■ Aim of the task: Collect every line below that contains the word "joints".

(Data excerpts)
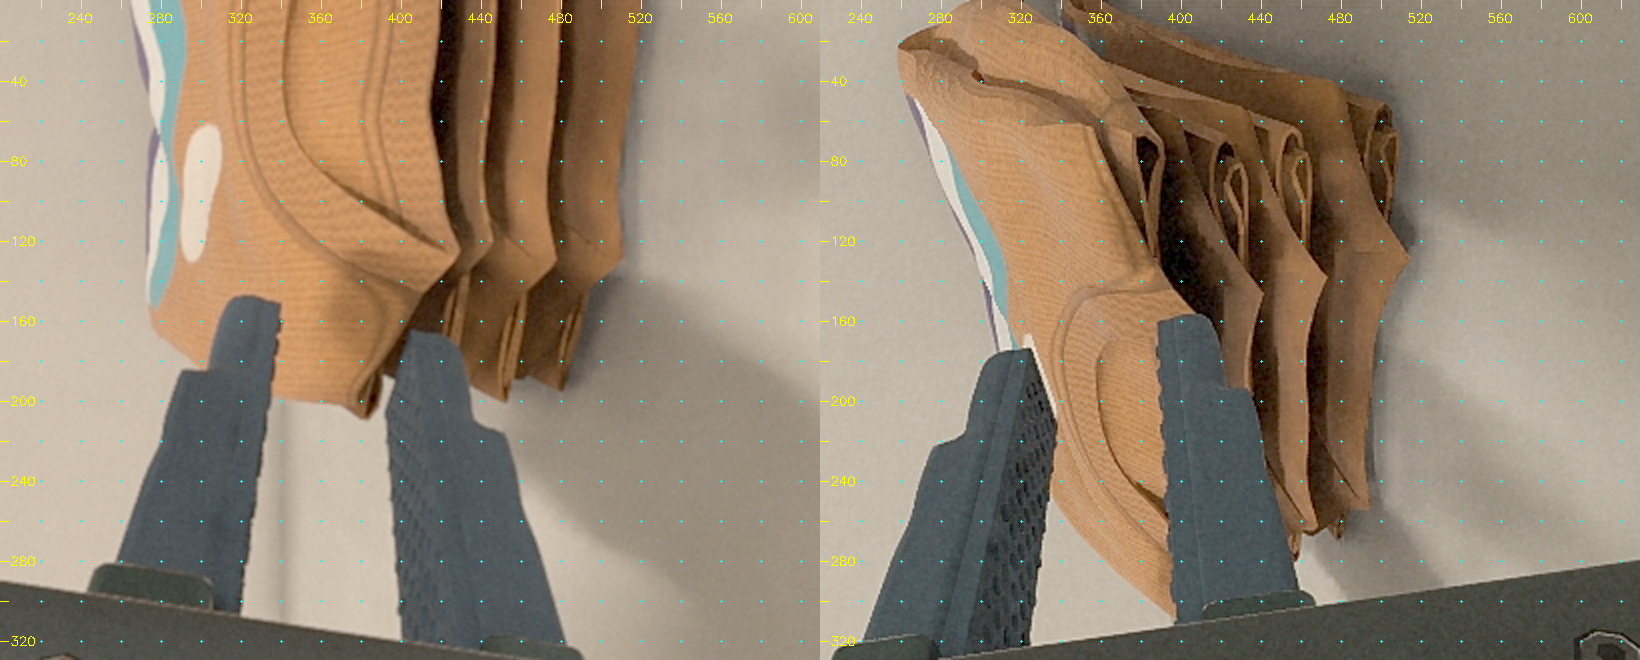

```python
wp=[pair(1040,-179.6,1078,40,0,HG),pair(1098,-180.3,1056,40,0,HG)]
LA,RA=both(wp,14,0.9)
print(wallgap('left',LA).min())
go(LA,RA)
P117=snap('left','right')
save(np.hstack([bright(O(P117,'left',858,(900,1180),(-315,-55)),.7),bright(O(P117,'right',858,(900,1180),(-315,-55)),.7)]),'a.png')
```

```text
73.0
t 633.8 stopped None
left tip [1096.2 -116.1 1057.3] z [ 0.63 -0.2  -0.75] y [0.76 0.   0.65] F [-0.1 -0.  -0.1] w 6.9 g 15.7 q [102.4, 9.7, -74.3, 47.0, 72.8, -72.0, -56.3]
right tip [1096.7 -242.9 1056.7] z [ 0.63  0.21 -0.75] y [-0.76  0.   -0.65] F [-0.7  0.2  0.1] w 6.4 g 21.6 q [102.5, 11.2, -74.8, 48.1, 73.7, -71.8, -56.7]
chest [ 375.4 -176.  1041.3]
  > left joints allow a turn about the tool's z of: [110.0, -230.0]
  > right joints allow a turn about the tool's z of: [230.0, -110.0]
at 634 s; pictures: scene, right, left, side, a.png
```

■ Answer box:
  > left joints allow a turn about the tool's z of: [110.0, -230.0]
  > right joints allow a turn about the tool's z of: [230.0, -110.0]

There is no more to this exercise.